POÉSIE MODE D’EMPLOI
écriture sans rature
mais avec le clavier
il n’est pas interdit
de modifier






C’est une page qui remue comme un serpent

C’est un page écrite sous les yeux de musiciens jazzant à Vienne

C’est une page écrite à la fin d’un long silence





C’est un souvenir d’enfance

C’est un souvenir d’enfance écrit soixante ans après

Celui qui l’écrit regarde ce qu’il est devenu dans la glace

avant de s’y mettre vraiment

C’est un souvenir d’enfance qui dévasta un petit enfant sans histoires

C’est un souvenir d’enfance Ô vous frères humains d’Albert Cohen





C’est un mouvement qui ne peut cesser

Si l’on en croit les théoriciens des vers

C’est un mouvement en voie d’extinction

Si l’on en croit les praticiens des vers

C’est un mouvement





C’est un roman qui commence par l’annonce d’une catastrophe

C’est un roman qui commence par nommer le mort victime de la catastrophe

et le supermarché qui dans le même temps s’est effondré

C’est un roman qui commence par ce souffle puissant propre aux catastrophes

C’est un roman catastrophique





C’est un lecteur

C’est un lecteur fâché avec l’unique libraire de sa ville

C’est un lecteur qui fait venir ses livres par la Fédération Nationale d’Achat des Cadres

C’est un lecteur qui aime briser les cadres

C’est un lecteur qui lit quatre ou cinq livres en même temps

C’est un lecteur qui écrit sur tous les livres qu’il lit

exceptés les livres de poésie

qu’il recopie





C’est une manière d’écriture du soir en attendant le film d’Arte

C’est une manière de donner le change aux chaos qui s’enchaînent

quand vient la nuit

C’est une manière d’instrument de recherche

C’est une manière de ralentir

Attention Travaux

13/01/2020
temps d'exécution
une heure environ

PATCHWORK IN PROGRESS

Ainsi, glané, récolté ou supposé, le hasardeux recueil de digressions,

patchwork in progress…

Gérard Genette

Postscript





MOTS QUE JE N’EMPLOIE JAMAIS mais que je puise dans ma lecture présente : boniment, camelots, docte, silicone, bêta, jalousie, radicelles, taciturne, injures, appendices.

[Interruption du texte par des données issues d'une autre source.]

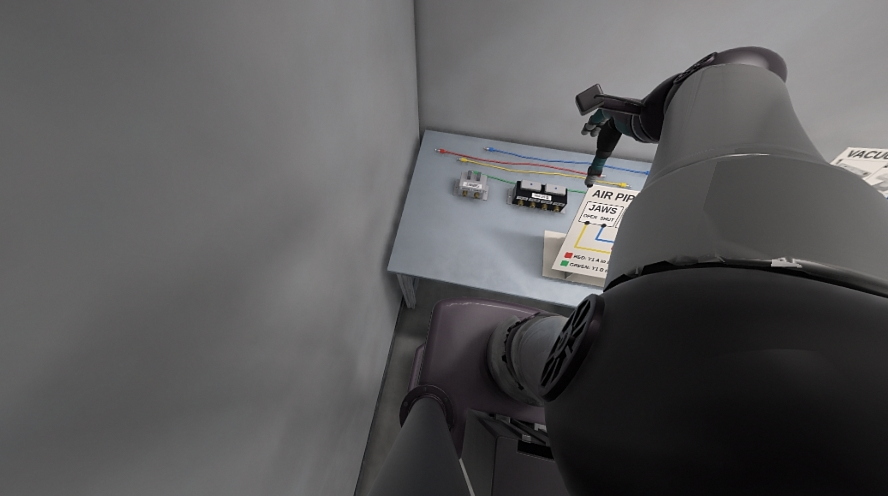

Mots en chaîne que je puise dans ce vers classique d’entre les classiques : un je ne sais quel charme encor vers vous m’emporte.

Mots sortis du puits de ma mémoire présente sans vérifier leur exactitude sur un dictionnaire ou sur saint Gouguel : détraqués par l’ordre alphabétique.

Mots qu’on ne sait sur quel pied danser : ricochets d’hypnoses et de métalepses.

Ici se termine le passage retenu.